Выбрать главу
12.

Можно понять теперь, отчего попытка Фихте стать философом Я оказалась сорванной попыткой. Фихте пребывает всё еще в заколдованном круге платонизма и схоластики, но в отличие от старых философов он имеет дело уже не с бытием, а с сознанием. Этот переход от бытия к сознанию, ознаменовавший с Декарта начало новой философии, стал для философии роковым. Ибо, раз коснувшись сознания, нельзя было уже отвертеться от вопроса о субъекте сознания. С бытием схоластики дело обстояло куда проще; это бытие объективировали как Бога в формуле esse est Deus, без всякой нужды подыскивать к нему субъекта. С сознанием всё оказывалось сложнее. Сознание было субъективным по определению, и обойтись без субъекта здесь не представлялось возможным. Вопрос: ЧЬЕ сознание? грозил опрокинуть стройные философские конструкции. Тогда — то и был придуман трансцендентальный субъект, некое модернизированное подобие старого теистического Бога, переселившегося из надежного бытия в менее надежное сознание, но сохранившего и здесь свою трансцендентность. Это создавало видимость некой гарантии.
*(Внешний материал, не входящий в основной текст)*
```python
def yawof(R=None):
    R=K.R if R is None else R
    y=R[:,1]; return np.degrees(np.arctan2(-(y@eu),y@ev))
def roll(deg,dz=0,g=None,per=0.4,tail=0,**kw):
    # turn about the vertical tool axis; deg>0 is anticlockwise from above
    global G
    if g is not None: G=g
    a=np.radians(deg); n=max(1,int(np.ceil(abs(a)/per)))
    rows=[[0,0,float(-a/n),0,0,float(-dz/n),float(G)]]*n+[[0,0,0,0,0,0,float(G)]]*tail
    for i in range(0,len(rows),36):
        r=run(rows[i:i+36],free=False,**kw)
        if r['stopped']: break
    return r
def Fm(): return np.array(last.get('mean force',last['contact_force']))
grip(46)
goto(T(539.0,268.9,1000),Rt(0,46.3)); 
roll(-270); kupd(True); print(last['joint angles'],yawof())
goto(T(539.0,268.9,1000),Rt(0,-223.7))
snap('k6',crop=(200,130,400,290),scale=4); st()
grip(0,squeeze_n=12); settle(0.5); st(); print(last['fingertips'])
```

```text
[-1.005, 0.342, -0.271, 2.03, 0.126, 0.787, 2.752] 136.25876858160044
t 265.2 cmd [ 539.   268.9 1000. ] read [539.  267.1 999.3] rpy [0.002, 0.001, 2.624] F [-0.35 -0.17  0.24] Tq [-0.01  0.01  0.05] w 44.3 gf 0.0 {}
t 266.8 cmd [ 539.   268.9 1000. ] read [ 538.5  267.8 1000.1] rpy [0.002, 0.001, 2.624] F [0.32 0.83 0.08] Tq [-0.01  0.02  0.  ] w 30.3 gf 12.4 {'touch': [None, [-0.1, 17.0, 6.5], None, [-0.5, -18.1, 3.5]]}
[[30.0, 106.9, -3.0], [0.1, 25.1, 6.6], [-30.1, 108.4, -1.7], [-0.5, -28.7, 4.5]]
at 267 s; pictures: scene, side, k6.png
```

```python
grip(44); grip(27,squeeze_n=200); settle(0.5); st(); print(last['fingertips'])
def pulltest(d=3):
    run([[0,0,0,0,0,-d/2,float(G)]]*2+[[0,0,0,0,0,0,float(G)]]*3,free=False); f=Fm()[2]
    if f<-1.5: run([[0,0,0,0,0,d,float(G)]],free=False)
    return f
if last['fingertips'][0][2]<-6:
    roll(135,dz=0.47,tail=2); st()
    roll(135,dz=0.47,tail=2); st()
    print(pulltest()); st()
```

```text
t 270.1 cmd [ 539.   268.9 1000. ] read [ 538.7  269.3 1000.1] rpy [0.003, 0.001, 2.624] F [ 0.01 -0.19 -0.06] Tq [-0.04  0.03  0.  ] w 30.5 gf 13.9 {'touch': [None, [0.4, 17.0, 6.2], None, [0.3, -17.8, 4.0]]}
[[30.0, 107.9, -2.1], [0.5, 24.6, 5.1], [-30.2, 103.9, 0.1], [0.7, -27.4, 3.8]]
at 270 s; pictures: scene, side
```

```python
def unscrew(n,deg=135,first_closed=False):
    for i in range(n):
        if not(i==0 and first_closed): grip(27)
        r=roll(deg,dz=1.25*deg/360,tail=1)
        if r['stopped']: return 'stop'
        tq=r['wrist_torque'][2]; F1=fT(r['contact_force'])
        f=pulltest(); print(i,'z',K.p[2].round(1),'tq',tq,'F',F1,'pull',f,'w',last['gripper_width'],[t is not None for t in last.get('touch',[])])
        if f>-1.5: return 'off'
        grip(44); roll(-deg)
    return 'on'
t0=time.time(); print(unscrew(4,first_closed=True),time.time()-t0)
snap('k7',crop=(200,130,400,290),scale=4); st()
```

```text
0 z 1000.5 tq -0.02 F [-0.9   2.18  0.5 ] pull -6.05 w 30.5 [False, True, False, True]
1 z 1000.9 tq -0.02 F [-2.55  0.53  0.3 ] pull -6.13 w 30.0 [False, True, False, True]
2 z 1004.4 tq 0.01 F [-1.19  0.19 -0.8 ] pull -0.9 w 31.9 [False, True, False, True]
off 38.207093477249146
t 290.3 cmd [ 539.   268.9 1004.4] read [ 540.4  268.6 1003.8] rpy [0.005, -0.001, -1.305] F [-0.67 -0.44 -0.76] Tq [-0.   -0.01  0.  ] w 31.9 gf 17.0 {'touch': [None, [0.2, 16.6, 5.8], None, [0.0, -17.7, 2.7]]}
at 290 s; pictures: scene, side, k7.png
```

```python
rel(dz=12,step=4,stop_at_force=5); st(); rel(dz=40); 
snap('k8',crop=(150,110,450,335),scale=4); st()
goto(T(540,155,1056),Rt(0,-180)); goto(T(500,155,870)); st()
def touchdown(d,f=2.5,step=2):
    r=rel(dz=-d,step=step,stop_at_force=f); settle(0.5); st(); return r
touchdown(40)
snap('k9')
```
Фихте мог философствовать о Я, как о чем — то постороннем и потустороннем, то есть, говорить Я, имея в виду не себя, а что — то другое. Гегель описывал феноменологию Мирового Духа, нисколько не тяготясь вопросом, в каком отношении находится Дух Мира к его, Гегеля, швабскому духу. Это были вопросы ниже пояса: очевидности, которые философам угодно было не замечать, совсем как придворным из андерсеновской сказки наготу короля. Очевидно, философам недоставало мужества художников — отождествлять себя со своими творениями. Фихте не мог сказать: «Я Наукоучения — это я», подобно Флоберу, сказавшему: «Госпожа Бовари — это я». Что, впрочем, такая потребность была налицо, засвидетельствовано анекдотическими курьезами, вроде гегелевского, когда автор «Феноменологии духа», стоя у окна своей иенской комнатки с только что дописанной рукописью в руках, смотрел на скачущего Наполеона и думал, что видит «Мирового Духа на коне». Enfin vint Malherbe! Наконец пришел Штирнер: мальчик в гегельянской толпе, осмелившийся выкрикнуть нечто до того очевидное, что западной философии после этого не оставалось ничего иного, как испустить дух, всё равно: с оглядкой на Штирнера или без Штирнера. С оглядкой на него, чтобы уступить место лучшему, чем она. Без него, чтобы притворяться непогибшей и выдавать провалы памяти за оригинальные концепции.

13.

Штирнер — «опустившийся школяр, охальник, помешанный на Я, очевидно тяжелый психопат», таким выглядит он в любезной рекомендации Карла Шмитта, — подвел итог более чем двухтысячелетней истории философии. Книга «Единственный и его достояние» вышла в свет в конце 1844 года, как раз ко дню рождения Ницше и — можно было бы предположить — как подарок к этому дню. Родство обоих мыслителей настолько ошеломительно, что возникает вопрос: как бы сложилась философская судьба Ницше, найди он учителя не в Шопенгауэре, а в Штирнере. Он смог бы, по — видимому, избежать всей этой чарующей стилистики «сверхчеловека» и говорить о своих идеалах с такой же внятностью, с какой он ниспровергал идеалы чужие. Вспомним еще раз вкратце метаморфоз платоновской идеи, или Бога, от бытия вообще к сознанию вообще. Понятно, что гарантии этого сознания лежали в метафизике. С вытеснением метафизики физикой оно теряло опору и смысл. Богу, существовавшему в вере и верою, предстояло теперь выдержать испытание знанием. Ничего удивительного, что в естественнонаучно фундированном сознании Богу не нашлось вообще места; люди науки вспоминали о нем по воскресным дням либо уже никак не вспоминали. Гартман — выше было сказано об этом — приютил его в бессознательном, и, возможно, этот отчаянный шаг был бы последним шансом метафизики в эпоху университетского атеизма, не будь само бессознательное уже переоборудовано под источник психоаналитических доходов.